5.—(1) Regulation 3 M1 is amended as follows.
(2) In paragraph (11)(a), for “an EEA State”, substitute “ the United Kingdom or a country that is included in the list referred to in paragraph (11A) ”.
(3) After paragraph (11), insert—
“(11A) The licensing authority must publish a list of countries where a sponsor of a clinical trial, or their legal representative, may be established for the purpose of paragraph (11).
(11B) In order to determine whether a country should be included in the list referred to in paragraph (11A), the licensing authority may, in particular, take into account—
(a)the mechanisms that the country has in place to assist the licensing authority in contacting, or obtaining information in respect of, a sponsor or legal representative that is established there; and
(b)the country's ability to assist the licensing authority in any action it may need to take in respect of a sponsor or legal representative that is established there.
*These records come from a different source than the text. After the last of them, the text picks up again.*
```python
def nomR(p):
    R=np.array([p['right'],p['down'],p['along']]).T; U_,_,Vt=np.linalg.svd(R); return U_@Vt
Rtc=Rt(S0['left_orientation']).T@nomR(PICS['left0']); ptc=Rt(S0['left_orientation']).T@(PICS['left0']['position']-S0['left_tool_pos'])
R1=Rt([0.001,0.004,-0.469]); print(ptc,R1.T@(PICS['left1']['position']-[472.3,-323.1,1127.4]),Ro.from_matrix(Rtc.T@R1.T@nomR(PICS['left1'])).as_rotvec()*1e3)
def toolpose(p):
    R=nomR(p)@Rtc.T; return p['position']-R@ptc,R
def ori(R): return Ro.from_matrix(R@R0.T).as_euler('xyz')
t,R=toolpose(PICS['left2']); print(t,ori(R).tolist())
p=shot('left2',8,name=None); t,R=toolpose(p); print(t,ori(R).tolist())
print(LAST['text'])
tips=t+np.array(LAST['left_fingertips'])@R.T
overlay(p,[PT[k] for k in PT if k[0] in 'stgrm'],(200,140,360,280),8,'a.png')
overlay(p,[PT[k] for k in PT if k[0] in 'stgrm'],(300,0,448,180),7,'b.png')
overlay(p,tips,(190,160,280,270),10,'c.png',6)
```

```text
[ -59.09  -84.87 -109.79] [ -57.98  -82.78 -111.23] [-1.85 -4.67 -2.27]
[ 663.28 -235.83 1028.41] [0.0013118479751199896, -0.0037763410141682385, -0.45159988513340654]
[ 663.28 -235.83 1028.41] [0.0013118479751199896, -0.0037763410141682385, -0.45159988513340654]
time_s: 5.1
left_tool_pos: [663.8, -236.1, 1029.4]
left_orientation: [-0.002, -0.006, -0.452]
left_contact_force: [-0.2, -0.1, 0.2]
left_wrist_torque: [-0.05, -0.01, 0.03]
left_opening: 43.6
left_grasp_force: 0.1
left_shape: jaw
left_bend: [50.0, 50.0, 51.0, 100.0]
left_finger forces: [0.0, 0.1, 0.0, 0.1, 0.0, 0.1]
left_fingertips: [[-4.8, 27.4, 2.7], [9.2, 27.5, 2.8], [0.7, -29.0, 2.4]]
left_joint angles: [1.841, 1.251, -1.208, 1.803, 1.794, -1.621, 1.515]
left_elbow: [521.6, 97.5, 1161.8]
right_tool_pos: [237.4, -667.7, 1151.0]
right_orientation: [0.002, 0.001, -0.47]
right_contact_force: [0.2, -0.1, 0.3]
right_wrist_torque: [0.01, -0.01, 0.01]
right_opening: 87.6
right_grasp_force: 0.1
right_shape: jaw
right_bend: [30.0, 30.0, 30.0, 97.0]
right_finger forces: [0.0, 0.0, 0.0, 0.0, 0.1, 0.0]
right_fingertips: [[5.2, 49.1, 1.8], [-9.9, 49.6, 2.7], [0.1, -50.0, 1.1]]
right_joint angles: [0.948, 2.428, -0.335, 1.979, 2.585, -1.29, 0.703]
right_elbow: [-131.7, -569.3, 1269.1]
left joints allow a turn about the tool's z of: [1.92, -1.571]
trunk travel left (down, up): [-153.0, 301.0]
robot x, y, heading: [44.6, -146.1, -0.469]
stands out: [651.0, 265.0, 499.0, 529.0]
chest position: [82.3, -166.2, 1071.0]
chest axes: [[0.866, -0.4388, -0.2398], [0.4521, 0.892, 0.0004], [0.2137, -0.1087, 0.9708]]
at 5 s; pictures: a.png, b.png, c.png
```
(11C) The licensing authority must—
(a)review the countries it has included in the list referred to in paragraph (11A) to determine if it is still satisfied that the country should remain on that list, and if it is not so satisfied, remove that country from the list; and
(b)undertake such a review at least every three years beginning on the date on which that country is included in that list.”.
Commencement Information
I1Reg. 5 in force at 31.12.2020 on IP completion day (in accordance with 2020 c. 1, Sch. 5 para. 1(1)), see reg. 1
Marginal Citations
M1Regulation 3 was amended by S.I. 2006/1928.